Athens was the first city to sign up to Prince Charles’ Terra Carta, (Earth Charter), described as a roadmap to a green post-pandemic recovery, when the British royal visited the capital for celebrations marking the 200th anniversary of the war of independence last month.
After a “lost decade” as a result of the nation’s prolonged economic crisis, Bakoyannis says he is determined not to lose more time because of the coronavirus crisis.
Exploiting the quietude of lockdown, municipal teams have focused on revamping forgotten parks and hills.
In Omonia square, the central plaza also within view of the Acropolis, analysis has shown temperatures dropping by up to four degrees since a multi-jet fountain was installed last year.
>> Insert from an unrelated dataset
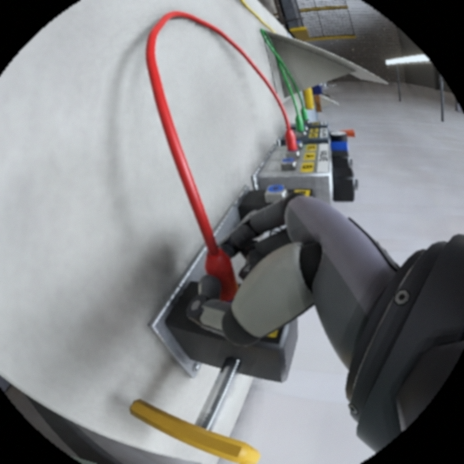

Not all the public works have gone down well. The mayor’s eagerness for “liberating” public space has its critics. Bakoyannis, who has also vowed to tackle vehicle emissions by reducing traffic in the city centre, was forced to hand back a traffic lane on a major avenue amid opposition over the move.
“Like most Athenians I’d love the city centre to be pedestrianised,” says Kostas Hadzopoulos out walking his yorkshire terrier around the freshly-planted pocket park in Pangrati, among the most congested districts in central Athens. “But a lot of these moves seem slapdash and ill-thought-out. That said, this was a rubbish dump before, and now it’s a breath of fresh air.”
Bakoyannis is sanguine in the face of criticism that has also been made by his political opponents.
“Change is never easy,” he says. “At the end of the day improving the quality of life is not ideological… We’re all in this fight together.”